According to Wikipedia, while in the Alaskan House of Representatives, Halcro earned a reputation as a maverick. Mr. Halcro was known for his outspoken criticism of Alaska’s dependency on government funding. He was known for publically criticizing other Republican legislators for holding closed caucuses. Halcro ran on the platform of honesty and competency, which included fiscal responsibility, campaign finance reform, eliminating cronyism in government and constructing a natural gas pipeline. (Does this sound familiar?)
Since losing his gubernatorial bid, Halcro has used his blog to discuss Alaskan political issues including the Governor’s administration, the State Legislature, Anchorage politics, and state and national election issues. In a blog post titled “Why Walt Monegan got fired: Palin’s abuse of power”, Halcro criticized Palin for firing the state’s Public Safety Commissioner, Walt Monegan. Halcro was the first person to suggest the connection between the firing and Palin’s ex-brother-in-law. Mr. Halcro’s criticism of Palin was later determined to be both revealing and accurate. A bipartisan Alaskan legislative committee determined that:
“Gov. Palin knowingly permitted a situation to continue where impermissible pressure was placed on several subordinates in order to advance a personal agenda.”
In the article entitled “Re-Election 2010: Why Palin bails out” Halcro predicted that Palin would not run for a second term as Governor. He explained: “Palin’s focus is not on Alaska but on herself. If Palin commits to a four year term then runs for president anyway, she’ll be crucified by her opponents as a liar and yet another politician who will say anything to get elected.”
Halcro identified several failings of Palin in the short time she served as Governor but they all related to her failed energy policies. Halcro explained that if Palin did not seek re-election she would be able to simply shift blame to someone else. Additionally Alaska had a fast growing senior demographic which would put strains on Alaska’s health care system. Finally her bad business decisions made as a result of “cronyism” would become evident. Halcro cites the Agriculture Board, where questionable state loans were made to the Valley Creamery (a local dairy run by Palin’s friends and neighbors). Finally Halcro explains that if Palin should run for re-election, she might be defeated. When McCain tapped Palin he sold her as the most popular politician in the United States. Ibid. Halcro knew in April that Palin’s popularity had suffered significantly. What he could not have known when he wrote his article, was that 2 ½ months later when Palin resigned as Governor, her approval ratings had fallen even lower. Palin’s popularity dropped from an 89% approval rating in May of ’07 to 54% in May of ’09.

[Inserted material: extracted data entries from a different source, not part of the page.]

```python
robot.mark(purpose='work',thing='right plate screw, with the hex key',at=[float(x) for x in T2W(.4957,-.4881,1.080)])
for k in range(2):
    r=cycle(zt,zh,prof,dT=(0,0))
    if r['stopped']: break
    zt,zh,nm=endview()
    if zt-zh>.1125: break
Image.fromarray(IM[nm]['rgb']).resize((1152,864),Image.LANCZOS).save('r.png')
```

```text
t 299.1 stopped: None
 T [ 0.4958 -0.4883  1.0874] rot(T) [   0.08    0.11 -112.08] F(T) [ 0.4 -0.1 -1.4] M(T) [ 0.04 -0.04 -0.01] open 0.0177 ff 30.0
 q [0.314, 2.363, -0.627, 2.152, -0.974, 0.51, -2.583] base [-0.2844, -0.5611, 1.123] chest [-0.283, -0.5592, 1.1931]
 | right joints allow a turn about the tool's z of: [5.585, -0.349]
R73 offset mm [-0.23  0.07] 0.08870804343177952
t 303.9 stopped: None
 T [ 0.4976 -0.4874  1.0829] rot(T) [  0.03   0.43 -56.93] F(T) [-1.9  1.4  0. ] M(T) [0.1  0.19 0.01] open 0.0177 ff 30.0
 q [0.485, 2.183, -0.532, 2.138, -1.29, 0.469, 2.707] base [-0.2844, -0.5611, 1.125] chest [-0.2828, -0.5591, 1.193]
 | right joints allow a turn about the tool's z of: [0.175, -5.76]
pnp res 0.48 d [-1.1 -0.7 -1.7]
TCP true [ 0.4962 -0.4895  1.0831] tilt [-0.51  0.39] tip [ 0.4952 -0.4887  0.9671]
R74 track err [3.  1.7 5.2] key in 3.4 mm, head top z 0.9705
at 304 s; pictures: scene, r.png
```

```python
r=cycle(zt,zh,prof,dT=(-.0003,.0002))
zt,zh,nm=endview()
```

Until reading this article, I assumed Palin had resigned her position as Governor simply because she was anxious to take advantage of the financial rewards associated with her new celebrity status. I knew that her popularity had declined at a sharp and steady pace since taking office. However I didn’t fully appreciate the total failure of her leadership as Governor of Alaska. As the mayor of Wasilla, Palin was a total failure, leaving the small town of Wasilla in debt to the tune of 22 million dollars. When Palin took office as mayor, Wasilla had a total debt of around 1 million dollars. If Palin could facilitate this amount of debt in her short time as mayor of Wasilla, and later as Governor of Alaska, imagine the possibilities if she were ever to become the President of the United States.